Our prof talked about arc length as a parameter today and I understand how to do problems associated with it, however I do not fully understand why we do it.

Homework Equations

In our text, the only relevant reading says: "A curve in the plane or in space can be parametrized in terms of the arc length s."


Would someone be able to give me a geometric interpretation on why we need to do this parametrization?

Thanks!

 

[marcusl]

It is often convenient. Biking and hiking give intuitive real-life examples. IF you hike trails in the mountains, or watch the Tour de France on TV, you'll see a graph of elevation as a function of distance along the route. It is useful to know, e.g., that a steep climb is coming up at mile 2.6 followed by a gentle descent for the next half mile, etc. It is far less convenient to have to look at a topo map that gives elevation at every x,y point (or latitude/longitude), because you have to painstakingly figure out what it is along the trail you'll be taking. Parametrization along the arc or curve or trail is the more appropriate and convenient way to work the problem.

 

[HallsofIvy]

You don't need to. It's often convenient, as marcusl said.

One formula for arclength is
$$s= \int \sqrt{\left(\frac{dx}{dt}\right)^2+ \left(\frac{dy}{dt}\right)^2}dt$$
where x and y are functions of some parameter t.

On the other hand if we just have y a function of x, we can use the formula
$$s= \int \sqrt{\left(\frac{dy}{dx}\right)^2+ 1}dx$$

Of course, there exist many interesting curves in which y is not a function of x!
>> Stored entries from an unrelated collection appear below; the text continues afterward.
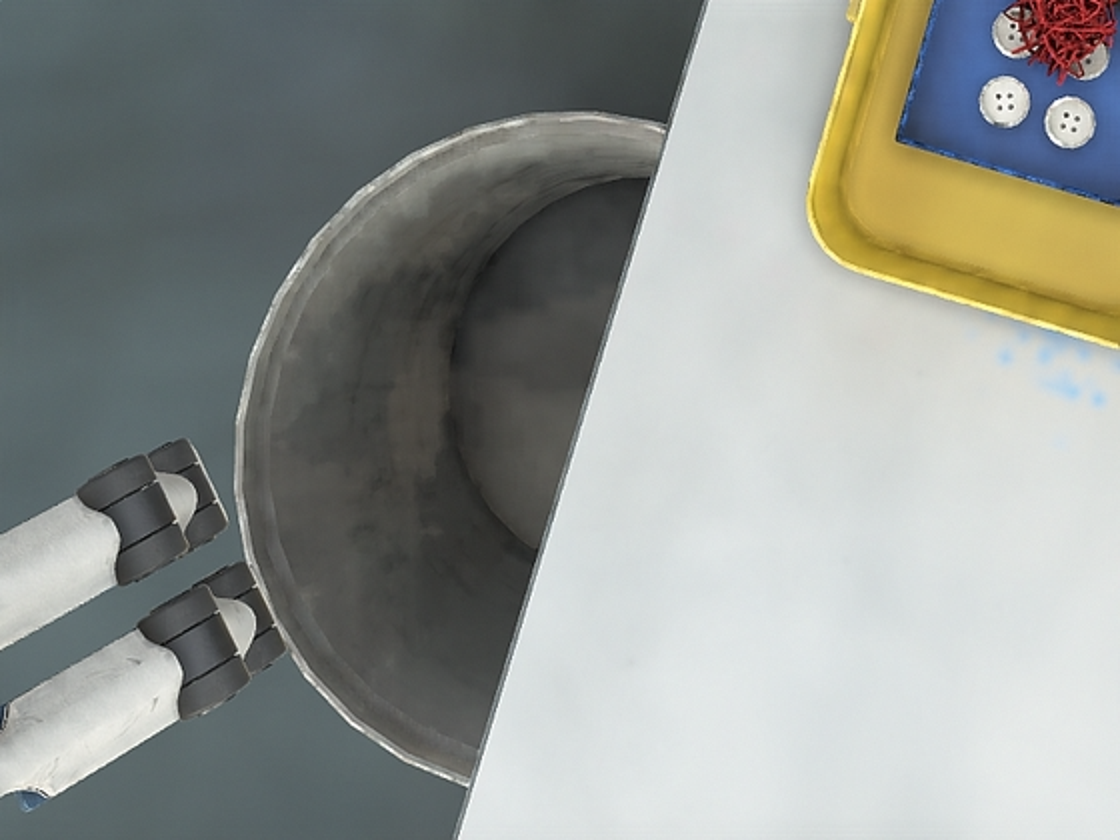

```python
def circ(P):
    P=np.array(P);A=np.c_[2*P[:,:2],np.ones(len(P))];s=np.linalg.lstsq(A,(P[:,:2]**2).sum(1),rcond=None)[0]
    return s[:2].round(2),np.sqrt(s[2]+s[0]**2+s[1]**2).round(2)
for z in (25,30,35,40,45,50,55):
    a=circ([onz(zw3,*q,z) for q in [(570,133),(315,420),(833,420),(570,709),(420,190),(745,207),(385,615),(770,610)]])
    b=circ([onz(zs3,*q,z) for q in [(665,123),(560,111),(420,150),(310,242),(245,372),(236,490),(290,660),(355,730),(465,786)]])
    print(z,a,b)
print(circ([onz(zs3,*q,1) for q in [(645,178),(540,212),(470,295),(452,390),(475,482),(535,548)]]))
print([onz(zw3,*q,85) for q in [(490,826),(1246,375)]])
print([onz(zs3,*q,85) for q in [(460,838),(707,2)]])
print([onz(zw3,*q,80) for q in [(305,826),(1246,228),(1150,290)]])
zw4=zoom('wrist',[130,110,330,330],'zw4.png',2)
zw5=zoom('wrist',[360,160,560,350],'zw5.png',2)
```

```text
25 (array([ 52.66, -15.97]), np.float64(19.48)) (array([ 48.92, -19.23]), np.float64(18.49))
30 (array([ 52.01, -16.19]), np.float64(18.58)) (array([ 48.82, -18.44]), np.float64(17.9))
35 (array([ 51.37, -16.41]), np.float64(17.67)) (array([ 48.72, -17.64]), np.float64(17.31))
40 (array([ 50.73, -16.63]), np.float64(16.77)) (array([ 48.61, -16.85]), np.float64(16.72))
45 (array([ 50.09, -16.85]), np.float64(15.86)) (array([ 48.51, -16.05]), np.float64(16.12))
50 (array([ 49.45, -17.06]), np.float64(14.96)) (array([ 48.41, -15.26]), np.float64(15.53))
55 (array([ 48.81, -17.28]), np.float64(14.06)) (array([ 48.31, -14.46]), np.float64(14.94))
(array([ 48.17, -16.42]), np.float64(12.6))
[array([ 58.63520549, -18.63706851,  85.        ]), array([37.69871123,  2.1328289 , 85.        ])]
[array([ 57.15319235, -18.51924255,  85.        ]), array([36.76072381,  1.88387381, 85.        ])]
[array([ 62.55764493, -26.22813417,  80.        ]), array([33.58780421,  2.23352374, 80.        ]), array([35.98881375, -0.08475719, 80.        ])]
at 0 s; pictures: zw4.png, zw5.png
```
Example: the circle.

 

[Schrodinger's Dog]

http://en.wikipedia.org/wiki/Unit_circle

$$y^2 + x^2=r^2$$ : function of a circle.

This is actually for wiki not a bad little guide to circles, interesting as it shows all the relationships to 0 the center of the circle and their angles, I just though I'd mention it as it is a good picture of how the angles relate and to which sides. The arc length is of course the distance along the circumference of the circle.

Probably not relevant, but interesting.

The curve $$\int_0^{ln 2}{\sqrt{1+e^{2x}}dx} => \frac {1}{2} \ln [\sqrt {(1+e^2x)}] - \frac {1}{2} \ln [\sqrt {(1+e^2x)}]+\sqrt {1+e^2x}+C$$
describes the volume of a toroidal too as I recently found out.

The definite integrals value is found by placing e as 2. As ln2(e)=2 in this case and then subtracting the lower limit.

 

[vg19]

great thanks a lot!

 

[HallsofIvy]

For some reason, in my first response I thought you were asking about calculating arc-length when a curve is given by parametric equations. Now I see that you are asking about using arclength as a parameter.

One point about parameterization in terms of arc length is that it is obvious[/t]! Choose any point at all to correspond to s= 0, choose one direction on the curve to be + and another to be -. Then just literally measure along the curve. The point at distance s from the starting point (in the positive direction) is labeled by parameter s, in the negative direction by parameter -s.

Another nice thing is that while the vector you get by differentiating the position vector with respect to any parameter is a tangent vector to the curve, if you use arclength, it is the unit tangent vector.